Start from your situation, not the feature list
The test tells you what's architecturally sound; your situation tells you what to buy. Match yourself to a row:
- You're building a customer-facing product that needs governed, multi-tenant analytics and an AI analyst: choose the AI-native platform with the semantic layer in its foundation — Cube. One model powers embedded and your internal BI, so customers and employees see the same numbers.
- Your customers are Excel-fluent finance/ops users: Sigma Embedded's spreadsheet UX is the strongest fit, with the caveat that multi-tenant embedded takes more care.
- You already run Looker, ThoughtSpot, or Sisense and want to extend it: embedding what you've built can be the pragmatic move, especially with existing models and procurement in place.

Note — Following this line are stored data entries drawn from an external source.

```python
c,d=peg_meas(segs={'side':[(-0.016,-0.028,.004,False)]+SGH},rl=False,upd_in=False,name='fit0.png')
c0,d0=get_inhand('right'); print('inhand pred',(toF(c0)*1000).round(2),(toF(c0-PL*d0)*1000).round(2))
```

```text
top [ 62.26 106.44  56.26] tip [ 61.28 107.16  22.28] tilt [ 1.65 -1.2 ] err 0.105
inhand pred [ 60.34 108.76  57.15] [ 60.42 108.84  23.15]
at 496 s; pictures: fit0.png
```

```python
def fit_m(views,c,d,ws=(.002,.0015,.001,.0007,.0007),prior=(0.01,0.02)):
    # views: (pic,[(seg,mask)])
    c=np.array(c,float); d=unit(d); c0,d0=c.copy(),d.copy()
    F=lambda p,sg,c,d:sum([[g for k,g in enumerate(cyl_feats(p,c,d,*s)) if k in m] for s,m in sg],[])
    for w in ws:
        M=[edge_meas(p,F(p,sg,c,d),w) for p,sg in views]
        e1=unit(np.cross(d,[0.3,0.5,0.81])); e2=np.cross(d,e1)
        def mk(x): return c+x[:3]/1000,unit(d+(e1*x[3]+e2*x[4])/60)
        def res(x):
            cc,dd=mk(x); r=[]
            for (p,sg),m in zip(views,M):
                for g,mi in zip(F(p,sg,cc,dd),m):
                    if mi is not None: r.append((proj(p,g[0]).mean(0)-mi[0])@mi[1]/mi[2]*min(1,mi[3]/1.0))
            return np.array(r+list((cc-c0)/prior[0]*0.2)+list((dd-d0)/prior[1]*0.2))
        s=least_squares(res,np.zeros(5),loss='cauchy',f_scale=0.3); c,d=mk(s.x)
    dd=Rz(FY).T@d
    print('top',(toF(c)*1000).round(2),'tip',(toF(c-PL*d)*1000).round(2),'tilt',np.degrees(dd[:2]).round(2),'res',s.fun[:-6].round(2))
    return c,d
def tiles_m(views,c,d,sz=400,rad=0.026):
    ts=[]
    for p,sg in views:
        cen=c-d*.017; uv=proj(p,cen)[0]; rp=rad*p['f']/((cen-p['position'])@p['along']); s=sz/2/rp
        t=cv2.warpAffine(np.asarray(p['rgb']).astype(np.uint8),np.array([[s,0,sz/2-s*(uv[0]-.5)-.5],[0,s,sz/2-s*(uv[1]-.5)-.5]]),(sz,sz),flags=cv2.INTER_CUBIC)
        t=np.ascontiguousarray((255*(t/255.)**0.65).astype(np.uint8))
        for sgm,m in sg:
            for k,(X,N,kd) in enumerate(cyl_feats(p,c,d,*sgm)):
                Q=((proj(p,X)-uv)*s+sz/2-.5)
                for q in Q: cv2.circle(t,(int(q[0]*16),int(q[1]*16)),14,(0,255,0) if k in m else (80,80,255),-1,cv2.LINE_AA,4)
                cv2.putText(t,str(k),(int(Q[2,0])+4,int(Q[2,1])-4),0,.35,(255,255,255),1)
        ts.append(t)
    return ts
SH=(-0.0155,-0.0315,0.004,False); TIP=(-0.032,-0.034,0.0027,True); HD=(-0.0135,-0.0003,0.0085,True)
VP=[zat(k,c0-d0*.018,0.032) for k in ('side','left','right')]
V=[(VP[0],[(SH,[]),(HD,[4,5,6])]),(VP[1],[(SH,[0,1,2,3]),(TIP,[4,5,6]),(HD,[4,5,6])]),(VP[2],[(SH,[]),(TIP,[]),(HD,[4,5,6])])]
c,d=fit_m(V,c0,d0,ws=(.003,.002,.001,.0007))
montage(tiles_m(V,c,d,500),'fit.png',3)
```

- You need a customer-facing dashboard live this quarter, cheaply, at modest scale: Metabase Embedding or a newer component-based tool (Luzmo, Explo, Qrvey, Embeddable) gets you there fast — plan to revisit when multi-tenant scale, isolation, or an in-product AI analyst become requirements.
If embedded analytics and AI both matter, the deciding factor is the foundation. A governed semantic layer is what lets an AI analyst answer safely inside your product and keeps every tenant isolated by default — see why AI agents need a semantic layer and our best semantic layer for AI and BI comparison for the layer underneath.
Our verdict
For a customer-facing product that needs multi-tenant analytics, end-user security, performance under load, and an in-product AI analyst, you want the AI-native platform built on a semantic layer — that's Cube, with row-level security that flows to end users, pre-aggregation caching, and four embedded surfaces from a chat box to a fully custom UI. If your customers live in spreadsheets, Sigma Embedded is the strongest alternative; if you're already standardized on Looker, ThoughtSpot, or Sisense, extending those can be pragmatic; and if you need a simple dashboard live fast at modest scale, Metabase or a newer component tool will do — revisit when multi-tenancy, isolation, or AI become real requirements.
How we scored (and where we're biased)
This comparison is based on publicly documented capabilities of each product as of 2026, weighted toward the criteria that decide embedded builds: multi-tenancy and isolation, end-user security, performance under concurrent load, embed and white-label flexibility, whether the AI analyst is governed by a semantic layer rather than bolted on, and whether one model also serves internal BI. Categories are simplified for a side-by-side read, and vendors ship updates frequently, so confirm specifics against current documentation. As the publisher, Cube has an obvious interest here — we've tried to describe competitors fairly and to be explicit about when a different tool is the better choice.